Шрифт:
Интервал:
Закладка:
А муж — пьяница необрезанный; утром, не успеет еще жена встать с постели, а он лежит уж на лавке да распевает канты разные, а сам горько-прегорько разливается-плачет. И не то чтоб стар был — всего лет не больше тридцати — и из себя недурен, и тенор такой сладкий имел, да вот поди ты с ним! рассудком уж больно некрепок был, не мог сносить сивушьего запаха. Билась с ним долго жена, однако совладать не могла; ни просьбы, ни слезы — все нипочем: «Изыди, говорит, окаянная, в огнь вечный». Видит жена, что муж малодушествует, ее совсем обросил, только блудницей вавилонской обзывает, а сам на постели без дела валяется, а она бабенка молодая да полная, жить-то хочется, — ну, и пошла тоже развлекаться.
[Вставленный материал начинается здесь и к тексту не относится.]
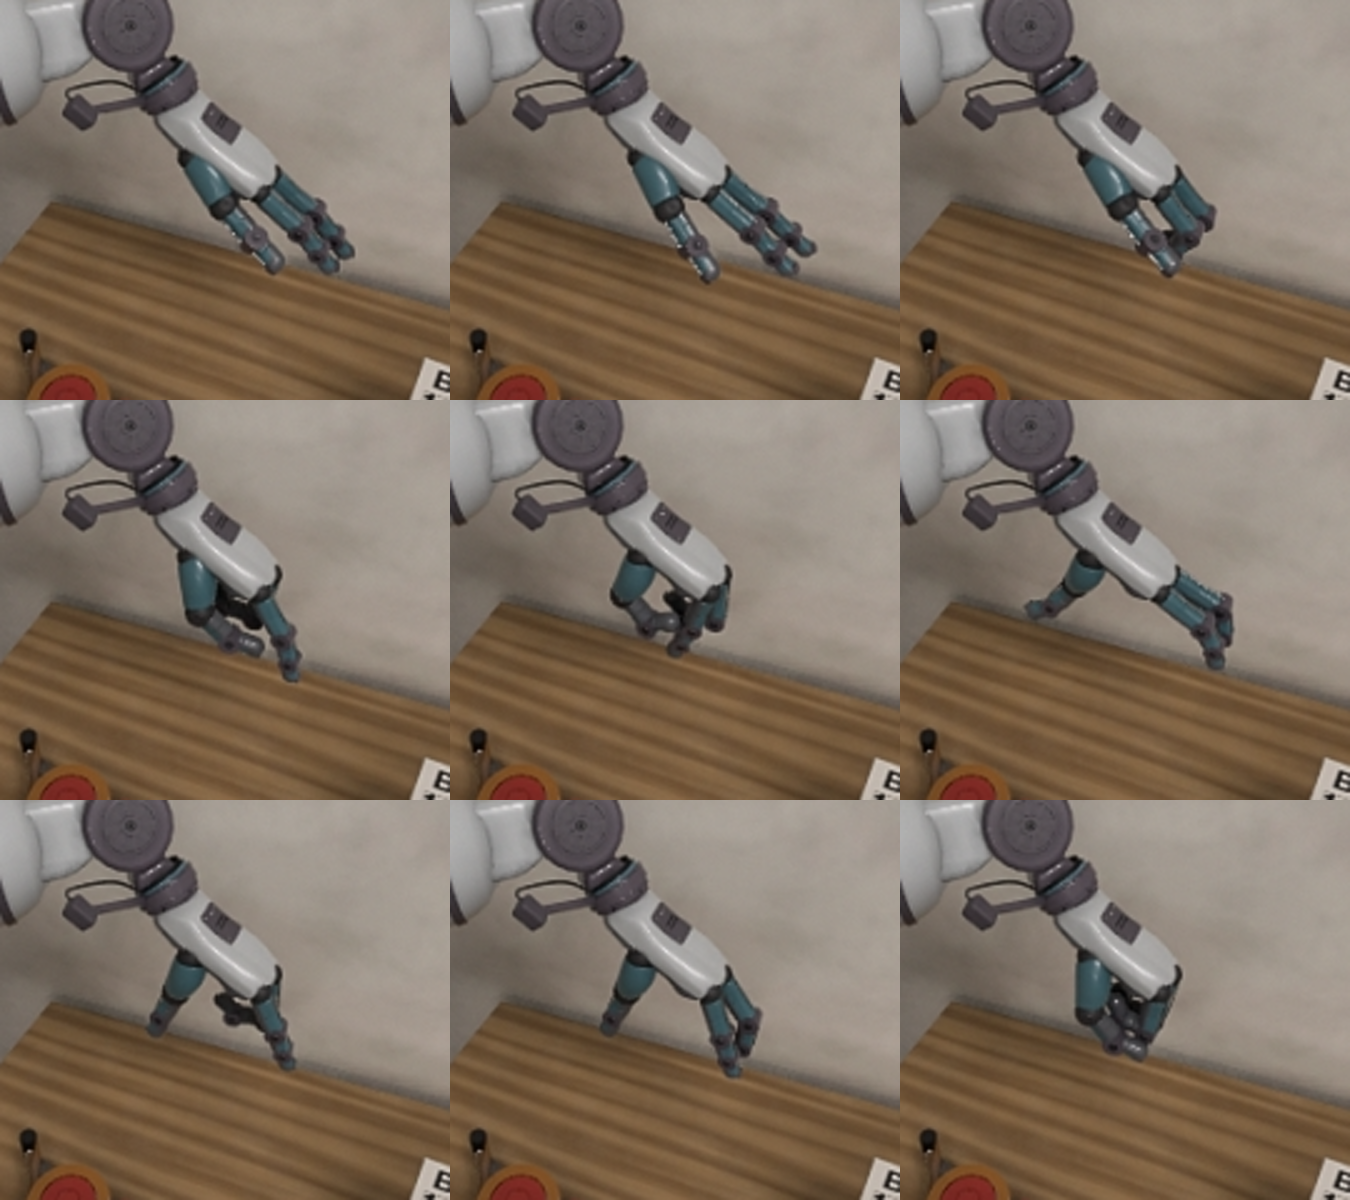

Стала она сначала ходить к управительше на горькую свою долю жаловаться, а управительшин-то сын молодой, да такой милосердый, да добрый; живейшее, можно сказать, участие принял. Засидится ли она поздно вечером — проводить ее пойдет до дому; сено ли у пономаря все выдет — у отца сена выпросит, ржицы из господских анбаров отсыплет — и все это по сердолюбию; а управительша, как увидит пономарицу, все плачет, точно глаза у ней на мокром месте.
Вот идет однажды молодец поздно вечером, пономарицу провожает, а место, которым привелось проходить, глухое.
— Страшно мне чтой-то, Евсигней Федотыч, — говорит пономарица, — идите-ка поближе ко мне.
Он подошел и руку ей подал, да уж и сам не знает как, только обнял ее, а она и слышит, что он весь словно в лихорадке трясется.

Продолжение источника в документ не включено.